No ano passado, o líder indígena voltou a viajar pela Europa, se reunindo com governantes e autoridades como o Papa Francisco e participando de eventos o Festival de Cannes e a marcha pelo clima em Bruxelas. A exposição lhe rendeu um ataque do presidente Jair Bolsonaro em seu discurso de abertura da Assembleia-Geral da ONU, em setembro. “A visão de um líder indígena não representa a de todos os índios brasileiros. Muitas vezes alguns desses líderes, como o cacique Raoni, são usados como peça de manobra por Governos estrangeiros na sua guerra informacional para avançar seus interesses na Amazônia”, afirmou o presidente.

Em agosto, Raoni lamentou publicamente que Bolsonaro não quisesse se encontrar com ele. Meses depois, em entrevista ao EL PAÍS, declarou que não tinha mais interesse em conversar com o presidente. “Eu conversaria com algum outro representante do Governo, alguém que substitua ele. Mas com Bolsonaro não quero falar, não”, disse o cacique, que há anos decidiu se comunicar apenas na língua kaiapó, apesar de também falar português.

Em janeiro deste ano, o cacique reuniu 600 lideranças de 45 povos indígenas brasileiros, que assinaram um compromisso de defesa de seus direitos e denunciaram o que chamaram de “projeto político do Governo brasileiro de genocídio, etnocídio e ecocídio”, com críticas diretas ao presidente. “As ameaças e falas de ódio do atual Governo estão promovendo a violência contra povos indígenas, o assassinato de nossas lideranças e a invasão de nossas terras”, dizia o texto do manifesto. “O atual presidente da República está ameaçando os nossos direitos, a nossa saúde, o nosso território”, endossaram as lideranças, citando plano de liberar a extração de minério e pecuária nas terras indígenas e empreendimentos como a ferrovia Ferrogrão, a ser construída na região das bacias dos rios Xingu e Tapajós.

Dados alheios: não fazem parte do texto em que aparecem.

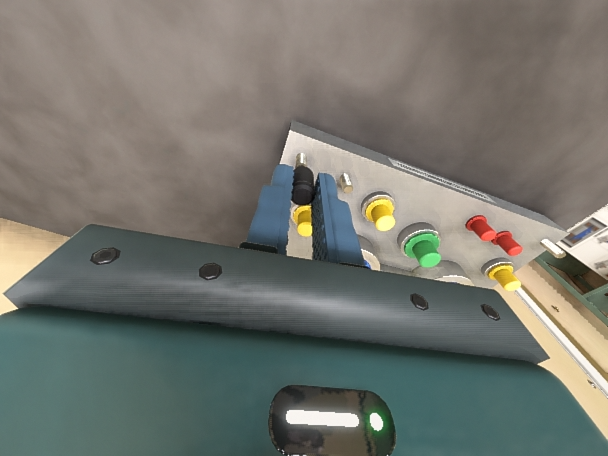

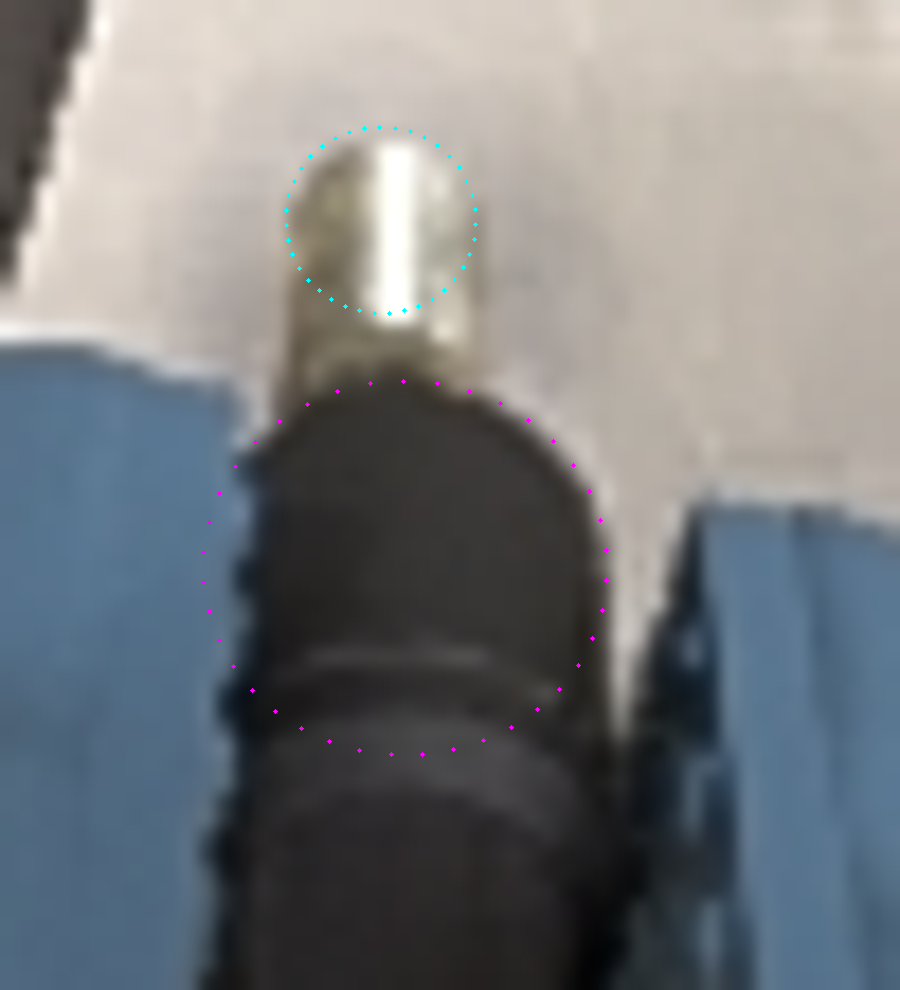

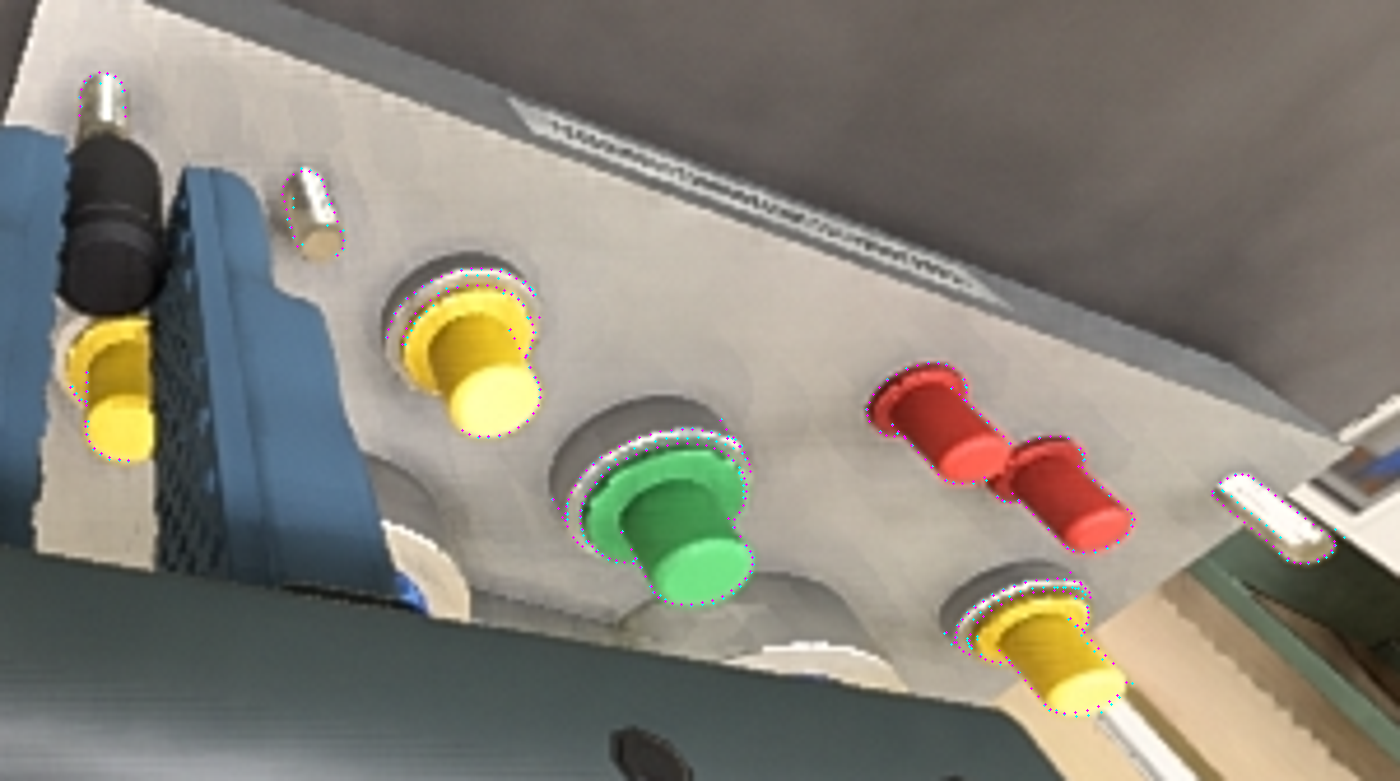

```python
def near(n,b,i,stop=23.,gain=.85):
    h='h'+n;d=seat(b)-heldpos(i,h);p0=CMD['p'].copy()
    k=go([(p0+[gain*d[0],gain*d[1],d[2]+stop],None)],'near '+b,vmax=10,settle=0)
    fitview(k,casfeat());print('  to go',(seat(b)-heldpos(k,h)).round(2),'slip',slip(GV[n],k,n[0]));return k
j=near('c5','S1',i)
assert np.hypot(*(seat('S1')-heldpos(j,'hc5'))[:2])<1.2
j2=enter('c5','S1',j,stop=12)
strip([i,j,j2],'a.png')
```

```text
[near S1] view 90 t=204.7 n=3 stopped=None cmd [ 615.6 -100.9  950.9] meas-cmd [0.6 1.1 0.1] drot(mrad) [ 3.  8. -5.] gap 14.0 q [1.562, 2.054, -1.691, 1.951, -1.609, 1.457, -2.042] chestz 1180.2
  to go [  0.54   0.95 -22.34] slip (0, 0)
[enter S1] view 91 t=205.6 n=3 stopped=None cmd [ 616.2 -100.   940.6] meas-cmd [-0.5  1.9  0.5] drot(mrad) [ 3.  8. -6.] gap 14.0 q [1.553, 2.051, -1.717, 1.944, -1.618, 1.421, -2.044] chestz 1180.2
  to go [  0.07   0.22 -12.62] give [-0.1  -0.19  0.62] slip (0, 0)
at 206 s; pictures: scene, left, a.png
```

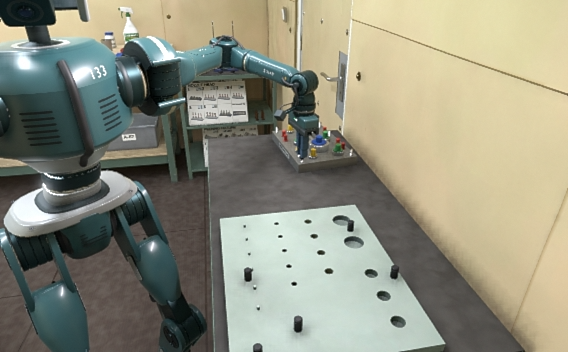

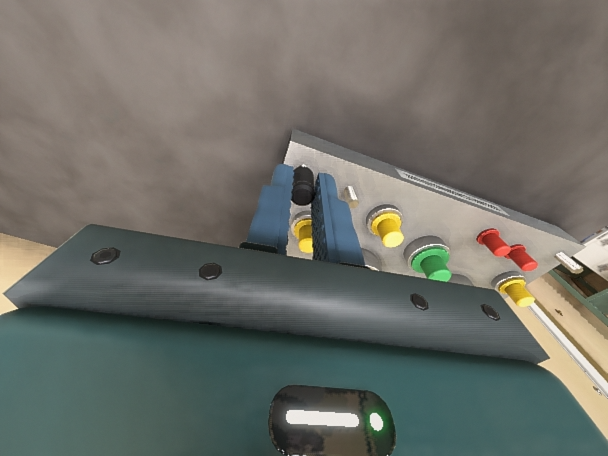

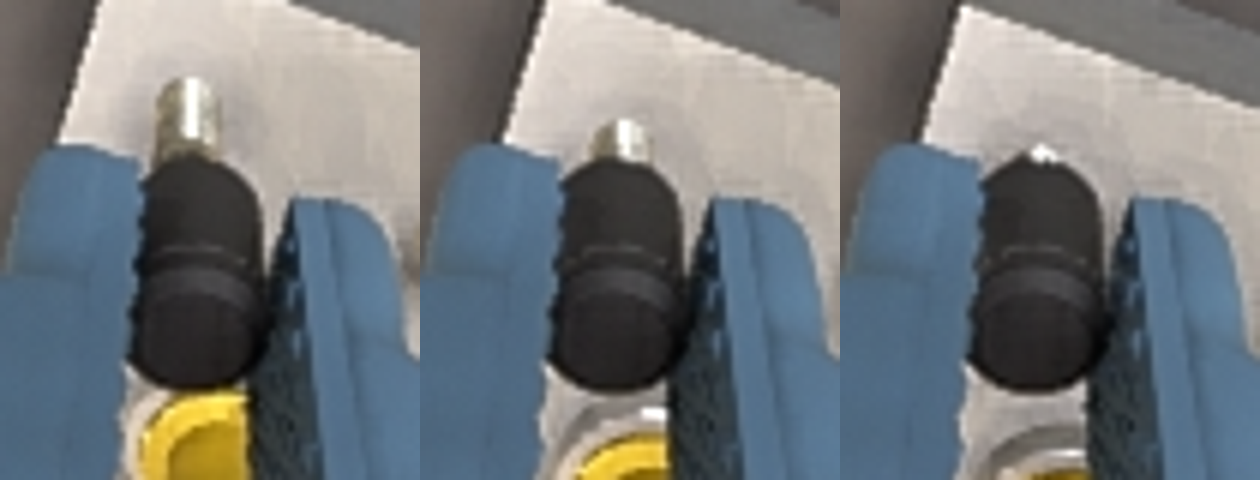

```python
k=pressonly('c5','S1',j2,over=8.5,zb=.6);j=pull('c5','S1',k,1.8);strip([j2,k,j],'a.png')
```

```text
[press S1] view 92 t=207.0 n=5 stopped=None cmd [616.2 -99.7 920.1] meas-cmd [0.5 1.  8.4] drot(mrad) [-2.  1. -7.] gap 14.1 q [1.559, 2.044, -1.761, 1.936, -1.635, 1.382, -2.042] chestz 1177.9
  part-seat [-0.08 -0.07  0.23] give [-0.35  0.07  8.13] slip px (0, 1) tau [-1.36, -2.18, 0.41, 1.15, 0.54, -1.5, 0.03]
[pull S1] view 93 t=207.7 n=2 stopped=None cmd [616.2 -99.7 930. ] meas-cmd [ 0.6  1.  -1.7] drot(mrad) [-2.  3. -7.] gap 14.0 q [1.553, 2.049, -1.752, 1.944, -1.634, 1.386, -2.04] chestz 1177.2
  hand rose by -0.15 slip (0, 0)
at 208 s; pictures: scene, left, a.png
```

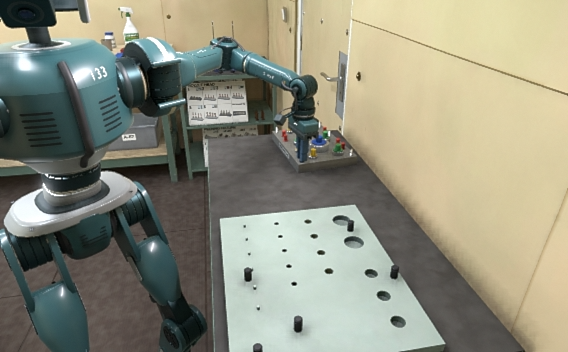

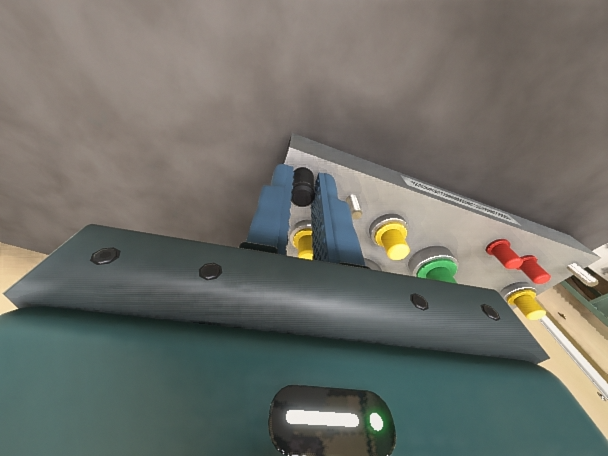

Na entrevista ao EL PAÍS, em novembro, Raoni falou da importância do seu ativismo no exterior. “Na minha vida, fiz muito discurso e falei com muito chefe político do mundo todo. É lá fora que temos que controlar o problema. Porque é o povo de lá que vem com dinheiro para investir aqui, para construir barragens, coisas grandes”, declarou o cacique, que chegou a ser citado como um dos favoritos para receber o prêmio Nobel da Paz no ano passado. “Fico preocupado com o que está acontecendo hoje, as pessoas estão desmatando cada vez mais para fazer roças e plantar. E estão fazendo isso de uma maneira muito séria, com fogo. Acho que esse povo já tem seus pedaços de terra para empreender, deveriam continuar usando o que já têm, sem derrubar mais floresta”.